Publié par Régis Pinguet sur 10 Mars 2024, 18:07pm

Catégories : #Littérature

La ville était sombre, la rue était noire. Le rayonnement de la demi-lune n’arrivait pas à pénétrer dans le dédale de ce pâté de maisons. La plupart des lampadaires avaient été explosés par les délinquants locaux, pour ne pas entraver leurs trafics illicites : ce qui se fume, s’avale, s’injecte, se monnaye. Drogues, armes, sexe, tout y passait. Les façades des immeubles miteux respiraient la misère. Les habitants normaux encore présents, ceux qui étaient dans la légalité, se sentaient prisonniers, trop pauvres pour déménager dans un quartier moins sinistre. Cette économie souterraine ne dérangeait qu’eux. La police et les politiciens ne s’en mêlaient pas, tant qu’il n’y avait pas de vague, ce que les voyous avaient bien intégré. Rarement, une disparition était signalée. Curiosité, querelle de territoire, on ne savait pas, on ne cherchait pas à savoir. Les corps n’étaient jamais retrouvés. Massacre à la tronçonneuse ?

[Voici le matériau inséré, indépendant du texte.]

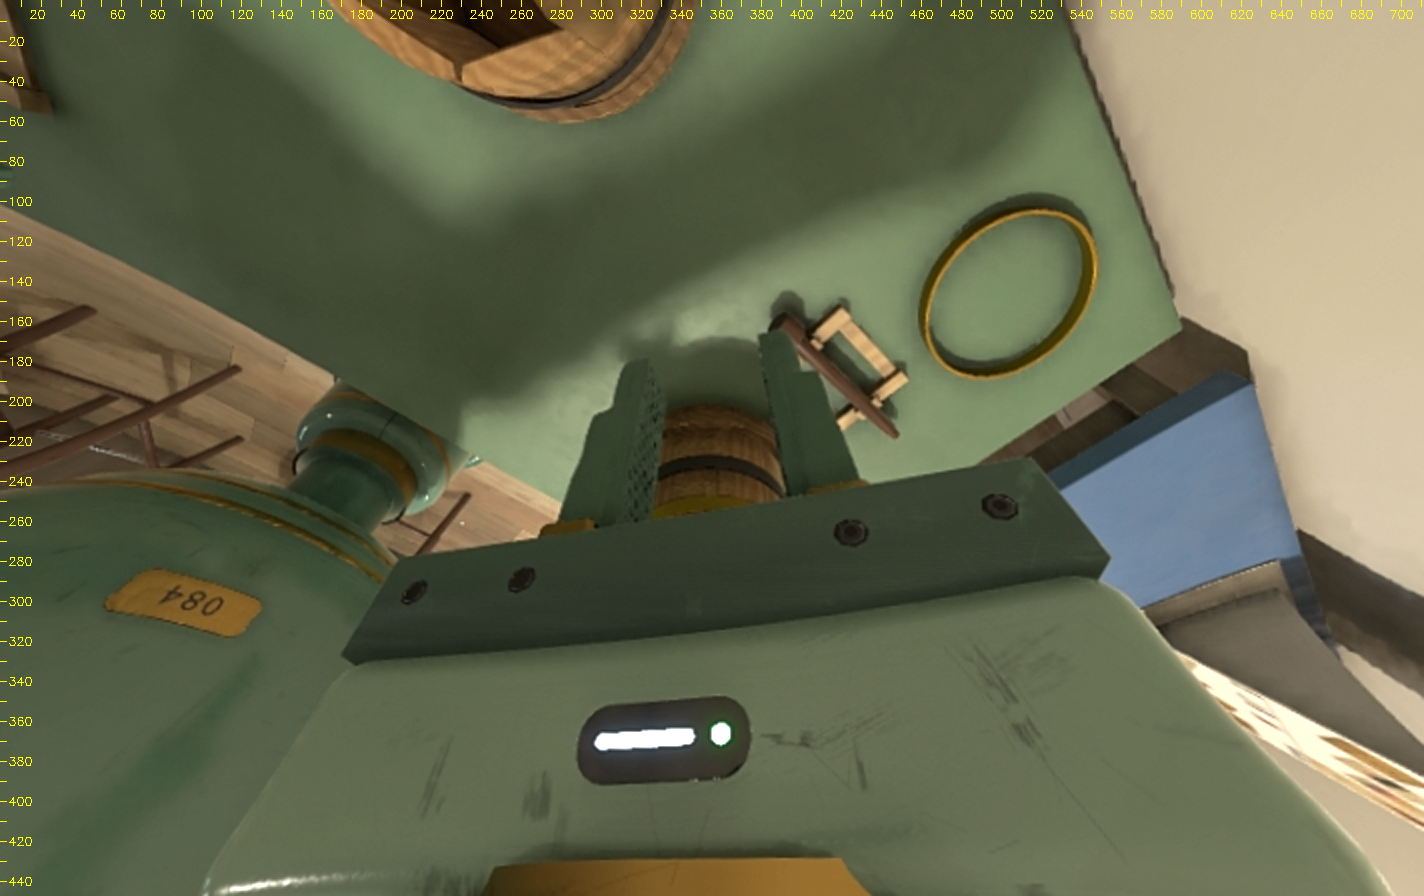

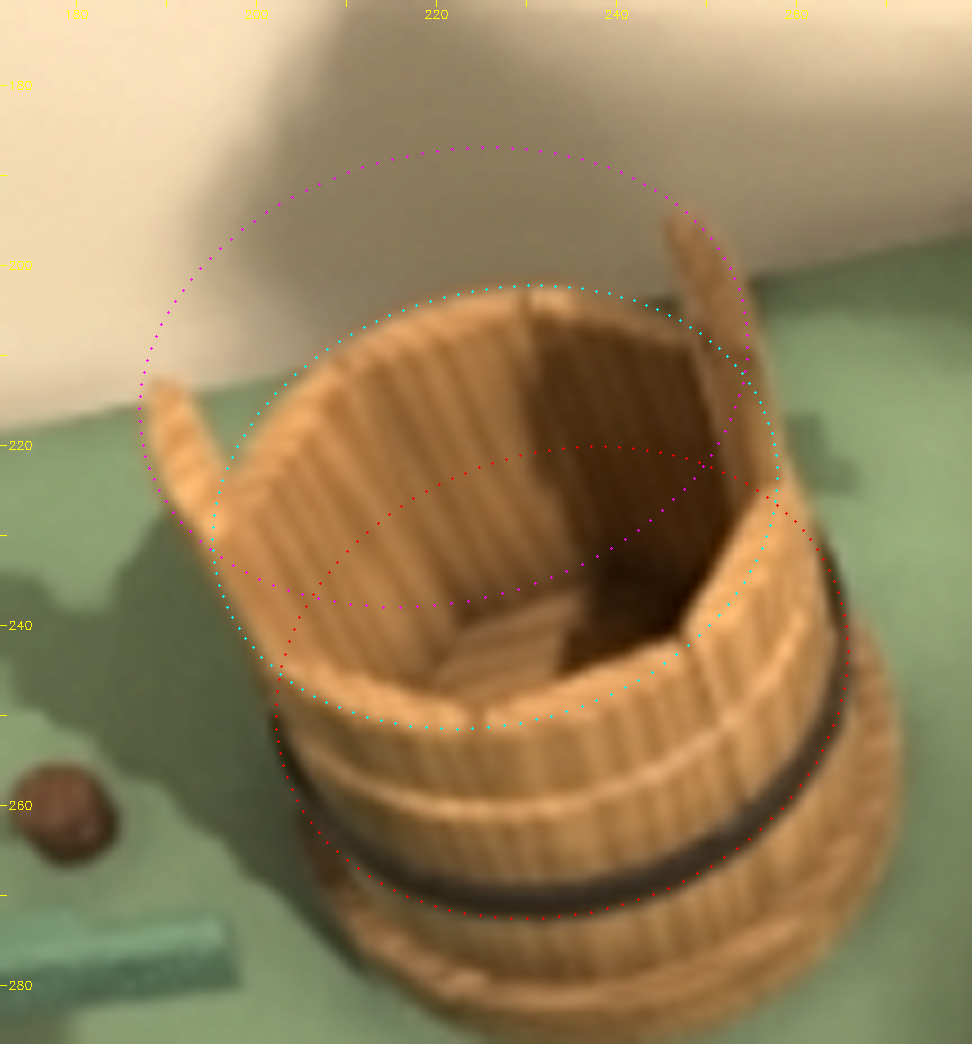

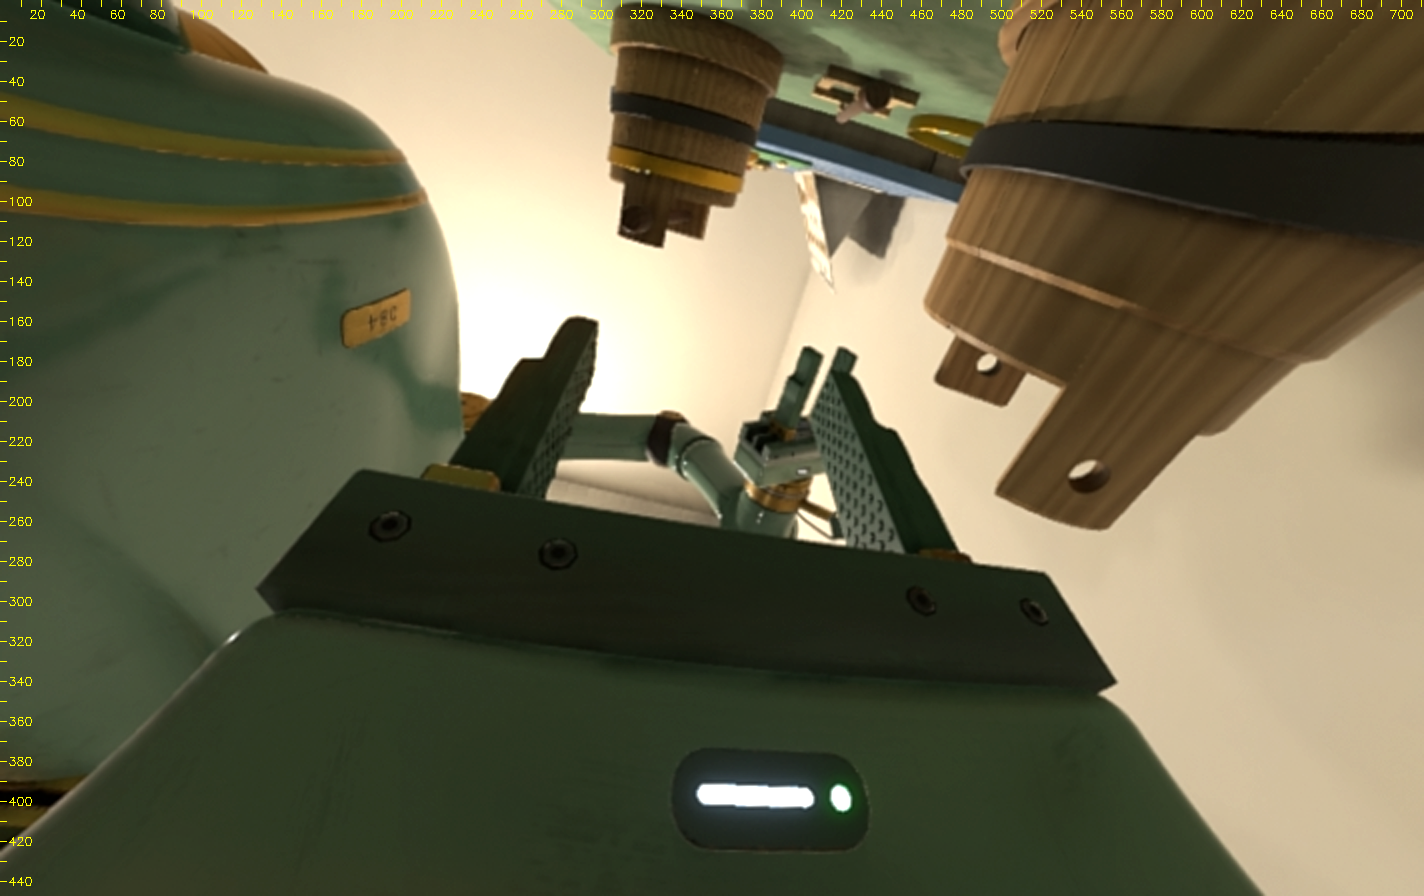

Cette ville fut autrefois prospère. Le travail fut délocalisé en Asie, les usines fermèrent, la misère s’installa peu à peu. Mais de Paris, on ne voyait rien, on ne voulait rien voir ou savoir.

 

Jacques habitait un immeuble sur les hauteurs, l’ancienne ville nouvelle construite vers la fin des années industrieuses. Il dominait les vieux quartiers, protégé mais pas ignorant. Lui aussi était piégé. L’appartement était devenu invendable à un prix décent, et la faible retraite de Jacques ne lui permettait pas de viser mieux. Quand les tirs étaient trop violents, il sortait les boules Quiès, ou se défonçait les tympans en écoutant AC/DC au casque. De temps en temps, un rayon de soleil illuminait sa tristesse, quand Rosalinde venait le rejoindre. C’était alors l’empire des sens, un moment d’abandon et d’oubli.

 

Mais la ville se lézardait de plus en plus, s’effritait dans une indifférence politique totale. Être élu, réélu, c’était toucher de l’argent. Direct ou indirect. Propre ou pas. Alors, la vie des autres… Les soirs de pleine lune, Jacques admirait le ciel, se demandant quand il pourrait s’évader. Le médecin l’avait informé la semaine dernière, cancer métastasé. A quoi bon lutter ? Il avait arrêté toute médication. Il ne savait pas encore comment informer Rosalinde.

 

Une fusillade nourrie éclata, plus intense que d’habitude. Jacques sortit et se dirigea vers le bas quartier. La peur l’avait depuis longtemps abandonné. Il fila droit, à la recherche de la balle perdue. Ils se rencontrèrent et Jacques s’effondra dans le caniveau, ce n’était pas la faute à Rousseau. Un cadavre de plus, une autre vie qui s’en va. Rien ne bougera. L’argent circule, n’est-ce pas ?

Régis, début 2024.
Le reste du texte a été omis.